A esfera pública é a grande obsessão de Ilitich. É na impessoalidade e frieza do direito que ele sente a vida correr por suas veias. Em outras palavras, é no trabalho que ele se realiza: seja por visar sempre postos mais elevados, ou porque sente que o reconhecimento da sua existência perante a sociedade estaria fora do âmbito privado. E o mundo da racionalidade da vida pública, do cálculo, da frieza, do extremo rigor e formalidade, próprio da sociedade capitalista, despreza a intimidade do lar, da casa. E o que promulga esse tipo de sociedade é a extrema objetividade, que não dá margem à afetividade, ou aos sentimentos.


Há claramente em Ilitich uma internalização da tirania da razão em detrimento dos valores afetivos e intersubjetivos. Ou como indica Habermas, há uma colonização do mundo da vida pelas formas extremadas do mundo sistêmico. E no romance, o mundo sistêmico está em todo lugar, no trabalho, entre amigos e na família. A racionalização do mundo da vida invade o mundo privado, da intimidade. A relação existente no círculo de amizades da personagem e a esfera familiar é contaminada pela razão centrada no sujeito, ególatra e instrumental.


O mundo da personagem principal é o da reificação e sobrevalorização dos valores da técnica, da ciência em comunhão com o desenvolvimento do capitalismo. Toda a vida de Ilitich é uma vida de projeção: ter bom emprego, boa casa, caros objetos, elevado status e uma boa família. O sujeito em questão é engolfado pelos valores objetivos em detrimento da sua subjetividade, pensada como reflexão de si e do mundo a sua volta.


Em momento algum da obra Tolstoi constrói momentos de relações afetivas dos personagens. Até mesmo a relação de Ilitich com os filhos é ausente. Não há espaço para o coração. Todos os personagens aparentam um enquadramento impessoal, alheia aos sentimentos; à exceção de Gerássim, um empregado humilde da casa, que surge na parte final do romance.
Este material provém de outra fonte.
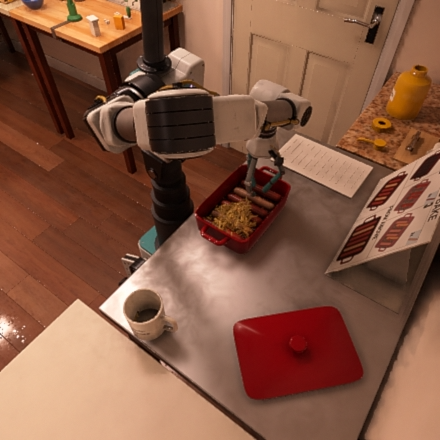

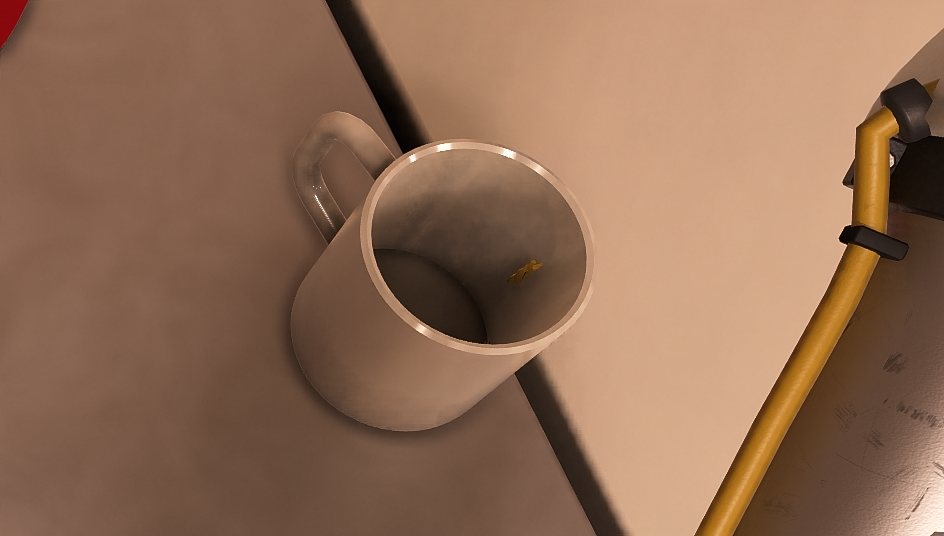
É no desfecho final da obra que a personagem, após descobrir uma doença mal compreendida pela medicina da época que o levaria a morte, passaria a refletir sobre toda a sua vida. Com a simplicidade, afetividade e naturalidade do empregado Gerássim, que cuidara de Ilitch até o leito da morte, sente o personagem que sua existência não foi tão bem aproveitada, exceção feita a sua infância espontânea e inocente.


O protagonista teve uma vida artificial, programada, passiva. Ilitich percebeu que foi escravizado pela sociedade, e não fora senhor de si, como imaginara. Sua relação com os amigos, com a família, o trabalho, as convenções sociais parecera teatral. Só veio perceber isto quando estava doente. Não teve visita de amigos; sua esposa se mostrava perturbada com a sua doença; seus filhos eram ausentes; e, por fim, a relação dos médicos com ele foi de total impessoalidade, tal como ele se mostrava nas relações da esfera do trabalho.


É sofrendo com a morte, mais psicológica do que física, que a personagem compreendeu sua vida infeliz. E é no leito da morte que ele alcançou a liberdade. E liberto, ou consciente das amarras morais, sociais e psicológicas, que atravessaria boa parte de sua existência, Ilitich, enfim, pôde morrer em paz.